Dutch apothecary, chemist and instrument maker

Petrus Jacobus Kipp (Utrecht, 5 March 1808 - Delft, 3 February 1864) was a Dutch apothecary, chemist and instrument maker. He became known as the inventor of the Kipp apparatus, chemistry equipment for the development of gases.

==Biography==
Kipp passed his pharmacist exam in 1829 in Utrecht University with a thesis on seven substances. When he found that, contrary to the academic medicine education with national value, his exam had mere local value, to start a pharmacy in faraway Delft, he had to pass a further test at the provincial medical council. At the beginning of the 19th century, in Delft as in other cities, there was a surplus of pharmacists. Many decided to combine their work with other activities. So too Kipp started in 1830 in Delft a trade in scientific instruments and chemicals. At first his chemicals business made most profit, but after publishing a catalogue in 1850 with instruments imported from Germany and France, his sales of instruments grew in importance.
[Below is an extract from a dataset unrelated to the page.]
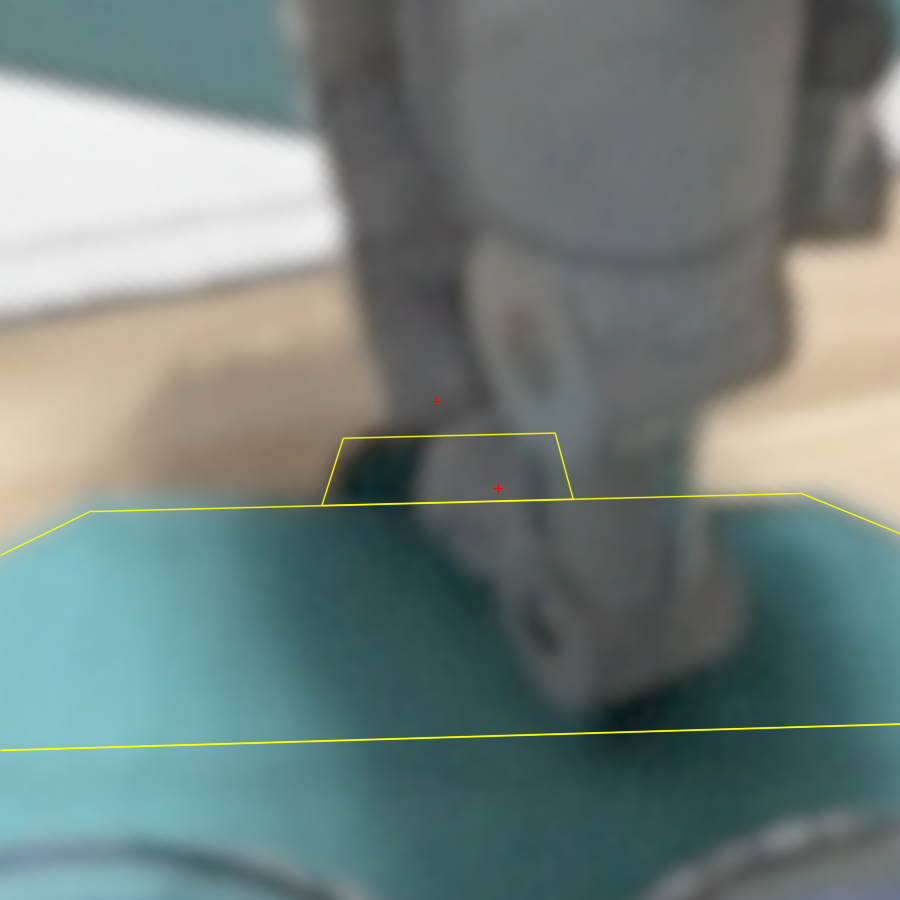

In 1840, Kipp was elected into the medical council of the city of Delft. In this responsibility, he conducted various chemical investigations assigned by the authorities, e.g., of drinking water and of lamp oil used in street lighting. Many pharmacists in those times were working on professionalisation of the profession. Kipp was one of the founders in 1842 of the Nederlandsche Maatschappij ter Bevordering der Pharmacy (Dutch Company for the advancement of Pharmacy). Also in 1842, in Delft the Polytechnische Hogeschool was founded by King Willem II. The following year, Kipp's friend Carel Frederik Donnadieu was appointed Professor of Chemistry there. Between 1844 and 1850, Kipp earned extra money by translation of German chemistry books to Dutch for use at the university.

In 1842, Kipp published the results of research into the presence of arsenic in livers and kidneys in rabbits. For this research, he used an apparatus to generate hydrogen, which had been developed in 1836 by the English scientist James Marsh. Because the hydrogen production could not easily be stopped during the experiments, Kipp was dissatisfied with the design, and decided to develop his own gas generator. His first version was created by the German glassblower Heinrich Geißler; but was very fragile. The same year, Kipp made a new design, created again by Geißler. This design would be the model for all future versions of the Kipp's apparatus. In 1844, Kipp published two descriptions in the Tijdschrift voor Handel and Nijverheid (Journal for trade and industry). The oldest known copy of the apparatus is owned by the Boerhaave Museum in Leiden. It is 62 cm high and was made between 1845 and 1875.

Kipp was married with Hanna Petronella Regina Heijligers. Together they had ten children. After his death in 1864, his activities were continued by his wife and their sons Willem and Anton under the name of 'P.J. Kipp en Zonen.' Willem ran the pharmacy, later under his own name 'W.A. Kipp,' while Anton did the trade of chemicals and instruments. At the end of the 19th century, the own production of scientific and medical instruments grew in importance more than the import of foreign products. In 2008, the three companies still are active: the Delft pharmacy W.A. Kipp, the Delft instrument maker Kipp & Zonen, and the trade company Salm and Kipp.